What are the benefits of eClosing technology?
Mortgage eClosings benefit title and settlement agents, real estate attorneys, lenders, and homeowners. Below are the top six benefits of eClosing technology:
Benefit #1: Convenience
With eClosing technology, stakeholders can sign documents from anywhere, at any time. Pertinent closing documents are available in a single secure location and easily accessible to the right people. With mortgage data and documents available digitally, shipping and document loss is no longer an issue, an operating cost, or a risk to the closing process.
Benefit #2: Cost and time savings
According to McKinsey and Company, in 2021, the average loan origination cost was $7,000-$9,000. Due to manual loan processing and underwriting, on average, 10-14 mortgages are closed per full-time employee per month, resulting in an average closing time of greater than 45 days, significantly impacting customer satisfaction levels. Mortgage eClosing capabilities can lower the cost to close a loan, ultimately decreasing origination costs for lenders. In addition, digital closing options can speed up the overall closing process, and dazzle homeowners come closing day.
Benefit #3: Security
All mortgage closing documents and consumer information are stored on a secure platform with multi-factor authentication (MFA). With digital audit trails, title agents, lenders, real estate lawyers, and online notaries can spot altered information and understand who has viewed and executed what and when.
Benefit #4: One source of digital truth
Digital mortgage platforms today allow lenders to close a mortgage from a single tool. There is no need to use numerous methods or tools that waste time, effort, and money. Investing in and implementing one platform helps lenders, title agents, and online notaries omit manual work, easily hit closing dates, and boost office productivity and potential revenue.
Benefit #5: Fewer delays and errors
There’s no need to double-check signatures or checkboxes manually. eClosing technology allows less room for mistakes in closings, easily detecting discrepancies and allowing lenders and title agents to do more accurate closings—saving time and effort.
Benefit #6: Better closing experience
With eClosings, homeowners, title agents, and realtors don’t need to travel, spend unnecessary time or money, or deal with the back and forth of physical paper. A more digital approach to mortgage closings provides a faster and better experience than traditional methods.
What to look for in an eClosing platform?
While transitioning from traditional to digital has advantages, there are a few things lenders and title agents should consider.
At the bare minimum, eClosing technology should be MISMO® compliant, have security measures in place to ensure data protection, and include industry compliance guardrails.
An eClosing platform, product, or tool should be user-friendly and include industry-specific features like eSignature, eRecording, eNotarization, digital audit trail, document management, and audio-visual communication to name a few.
But perhaps most importantly, the eClosing platform should work for you as the end user. We also strongly encourage mortgage professionals to align with a product that can offer access to supportive implementation, training, and customer success teams committed to your digital success.
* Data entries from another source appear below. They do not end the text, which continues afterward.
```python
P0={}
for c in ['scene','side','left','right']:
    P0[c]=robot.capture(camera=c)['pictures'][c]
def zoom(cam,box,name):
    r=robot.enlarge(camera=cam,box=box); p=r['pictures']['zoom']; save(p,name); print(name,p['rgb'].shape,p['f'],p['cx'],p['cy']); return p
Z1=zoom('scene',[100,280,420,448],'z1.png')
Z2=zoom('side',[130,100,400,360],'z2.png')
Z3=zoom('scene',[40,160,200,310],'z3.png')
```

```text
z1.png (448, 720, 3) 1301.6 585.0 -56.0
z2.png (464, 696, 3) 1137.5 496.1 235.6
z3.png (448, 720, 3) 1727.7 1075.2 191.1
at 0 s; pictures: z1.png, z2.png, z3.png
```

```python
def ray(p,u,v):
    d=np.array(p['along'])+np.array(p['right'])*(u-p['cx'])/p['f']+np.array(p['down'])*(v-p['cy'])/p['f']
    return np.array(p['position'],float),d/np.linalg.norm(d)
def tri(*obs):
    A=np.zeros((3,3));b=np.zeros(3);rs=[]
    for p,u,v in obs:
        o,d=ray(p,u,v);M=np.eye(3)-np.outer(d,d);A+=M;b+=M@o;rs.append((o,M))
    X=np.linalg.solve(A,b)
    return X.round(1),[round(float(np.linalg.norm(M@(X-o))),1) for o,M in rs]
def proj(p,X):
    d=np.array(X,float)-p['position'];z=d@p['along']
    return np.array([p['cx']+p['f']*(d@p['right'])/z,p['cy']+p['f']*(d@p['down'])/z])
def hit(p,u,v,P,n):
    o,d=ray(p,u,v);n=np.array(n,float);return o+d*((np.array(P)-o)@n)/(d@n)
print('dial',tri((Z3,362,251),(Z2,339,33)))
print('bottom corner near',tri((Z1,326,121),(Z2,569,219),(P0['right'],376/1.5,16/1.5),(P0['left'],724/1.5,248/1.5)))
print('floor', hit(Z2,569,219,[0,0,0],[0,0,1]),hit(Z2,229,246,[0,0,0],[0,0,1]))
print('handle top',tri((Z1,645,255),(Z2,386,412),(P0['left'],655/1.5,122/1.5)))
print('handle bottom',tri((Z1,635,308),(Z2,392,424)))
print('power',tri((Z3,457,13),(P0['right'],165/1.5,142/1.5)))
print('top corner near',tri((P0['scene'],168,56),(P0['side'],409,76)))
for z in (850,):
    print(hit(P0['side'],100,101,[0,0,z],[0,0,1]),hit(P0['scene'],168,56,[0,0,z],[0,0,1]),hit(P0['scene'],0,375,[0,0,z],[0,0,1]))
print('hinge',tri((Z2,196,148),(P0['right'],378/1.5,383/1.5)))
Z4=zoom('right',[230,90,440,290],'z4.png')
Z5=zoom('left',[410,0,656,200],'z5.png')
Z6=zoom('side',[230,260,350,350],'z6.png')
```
Making a case for mortgage eClosings
Any opportunity to support your homeowners and business partners, save money, and lessen the burden on your staff is an opportunity to grow your business. Mortgage eClosings create so many of these moments by allowing you to meet people where they are and where they feel most comfortable. Whether it’s electronic signatures, remote online notarization, eRecording, or all of the above, digitizing the closing process is an invaluable way to dazzle homeowners, decrease operational costs, and rid yourself of the headaches of manual, paper-based closings.